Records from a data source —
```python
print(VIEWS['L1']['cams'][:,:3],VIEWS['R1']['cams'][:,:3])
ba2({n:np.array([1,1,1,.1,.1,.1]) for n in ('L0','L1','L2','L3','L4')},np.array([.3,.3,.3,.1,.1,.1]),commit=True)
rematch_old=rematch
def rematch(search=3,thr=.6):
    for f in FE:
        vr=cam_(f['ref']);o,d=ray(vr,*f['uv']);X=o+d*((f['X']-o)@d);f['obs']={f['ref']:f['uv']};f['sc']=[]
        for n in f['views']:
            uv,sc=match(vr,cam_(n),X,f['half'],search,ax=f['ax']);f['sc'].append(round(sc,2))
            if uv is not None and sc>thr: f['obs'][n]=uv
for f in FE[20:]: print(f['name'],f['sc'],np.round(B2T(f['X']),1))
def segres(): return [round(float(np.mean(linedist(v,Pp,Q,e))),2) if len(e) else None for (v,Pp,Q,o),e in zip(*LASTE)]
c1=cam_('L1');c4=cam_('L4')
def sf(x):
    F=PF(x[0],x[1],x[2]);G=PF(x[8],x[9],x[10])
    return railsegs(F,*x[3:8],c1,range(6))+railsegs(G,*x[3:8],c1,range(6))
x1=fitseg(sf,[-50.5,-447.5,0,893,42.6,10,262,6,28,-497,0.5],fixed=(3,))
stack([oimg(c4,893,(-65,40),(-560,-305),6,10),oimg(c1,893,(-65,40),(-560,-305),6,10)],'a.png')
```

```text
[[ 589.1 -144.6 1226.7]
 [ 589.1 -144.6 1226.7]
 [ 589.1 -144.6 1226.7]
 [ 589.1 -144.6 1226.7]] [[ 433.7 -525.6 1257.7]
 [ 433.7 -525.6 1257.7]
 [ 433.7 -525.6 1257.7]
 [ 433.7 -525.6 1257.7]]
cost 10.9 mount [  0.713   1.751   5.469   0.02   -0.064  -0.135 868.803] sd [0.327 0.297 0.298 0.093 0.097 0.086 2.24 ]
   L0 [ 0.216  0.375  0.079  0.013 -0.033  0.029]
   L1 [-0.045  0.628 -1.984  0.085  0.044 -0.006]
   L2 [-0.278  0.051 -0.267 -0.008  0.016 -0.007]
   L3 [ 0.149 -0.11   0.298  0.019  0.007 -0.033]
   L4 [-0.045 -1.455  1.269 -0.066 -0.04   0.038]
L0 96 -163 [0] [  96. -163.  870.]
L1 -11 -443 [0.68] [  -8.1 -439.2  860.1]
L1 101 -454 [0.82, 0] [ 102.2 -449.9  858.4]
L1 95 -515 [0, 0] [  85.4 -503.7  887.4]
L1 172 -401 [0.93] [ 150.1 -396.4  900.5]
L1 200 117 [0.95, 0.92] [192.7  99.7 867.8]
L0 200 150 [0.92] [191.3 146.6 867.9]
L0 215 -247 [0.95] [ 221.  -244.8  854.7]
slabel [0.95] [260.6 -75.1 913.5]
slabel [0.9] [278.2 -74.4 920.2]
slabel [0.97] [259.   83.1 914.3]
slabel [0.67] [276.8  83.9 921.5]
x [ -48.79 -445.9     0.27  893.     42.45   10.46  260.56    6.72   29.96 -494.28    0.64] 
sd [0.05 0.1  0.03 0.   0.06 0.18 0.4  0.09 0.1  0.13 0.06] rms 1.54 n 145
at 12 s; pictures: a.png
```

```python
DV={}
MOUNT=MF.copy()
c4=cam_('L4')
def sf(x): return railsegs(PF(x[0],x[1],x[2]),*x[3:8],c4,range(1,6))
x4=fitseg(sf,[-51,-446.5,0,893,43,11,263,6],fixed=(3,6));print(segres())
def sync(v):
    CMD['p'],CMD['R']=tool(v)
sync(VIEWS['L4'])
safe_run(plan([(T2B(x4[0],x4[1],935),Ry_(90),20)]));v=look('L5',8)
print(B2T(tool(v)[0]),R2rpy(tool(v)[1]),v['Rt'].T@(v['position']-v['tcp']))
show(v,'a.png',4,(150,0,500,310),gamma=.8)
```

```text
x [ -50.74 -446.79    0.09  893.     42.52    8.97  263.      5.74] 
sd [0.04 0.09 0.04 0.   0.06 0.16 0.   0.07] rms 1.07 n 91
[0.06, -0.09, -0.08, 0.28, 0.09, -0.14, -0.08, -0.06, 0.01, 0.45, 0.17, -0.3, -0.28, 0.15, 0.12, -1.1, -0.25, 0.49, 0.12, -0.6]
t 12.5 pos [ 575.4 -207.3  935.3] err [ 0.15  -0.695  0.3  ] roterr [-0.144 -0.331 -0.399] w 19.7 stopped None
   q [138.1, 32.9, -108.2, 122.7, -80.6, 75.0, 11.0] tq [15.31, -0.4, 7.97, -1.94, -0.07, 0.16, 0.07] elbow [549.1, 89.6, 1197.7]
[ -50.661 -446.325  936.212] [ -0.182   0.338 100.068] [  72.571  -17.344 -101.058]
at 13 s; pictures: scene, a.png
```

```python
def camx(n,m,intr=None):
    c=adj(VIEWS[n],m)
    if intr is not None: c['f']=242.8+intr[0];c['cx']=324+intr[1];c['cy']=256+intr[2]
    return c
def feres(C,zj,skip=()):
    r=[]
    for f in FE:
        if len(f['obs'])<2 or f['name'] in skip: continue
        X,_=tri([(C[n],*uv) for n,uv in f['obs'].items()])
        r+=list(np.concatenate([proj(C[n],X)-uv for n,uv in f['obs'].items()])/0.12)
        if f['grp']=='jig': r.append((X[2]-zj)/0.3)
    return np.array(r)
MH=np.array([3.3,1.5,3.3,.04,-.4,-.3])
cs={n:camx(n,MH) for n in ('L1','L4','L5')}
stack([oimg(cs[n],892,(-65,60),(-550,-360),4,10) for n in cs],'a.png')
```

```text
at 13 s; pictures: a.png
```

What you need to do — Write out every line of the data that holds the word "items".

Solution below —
        X,_=tri([(C[n],*uv) for n,uv in f['obs'].items()])
        r+=list(np.concatenate([proj(C[n],X)-uv for n,uv in f['obs'].items()])/0.12)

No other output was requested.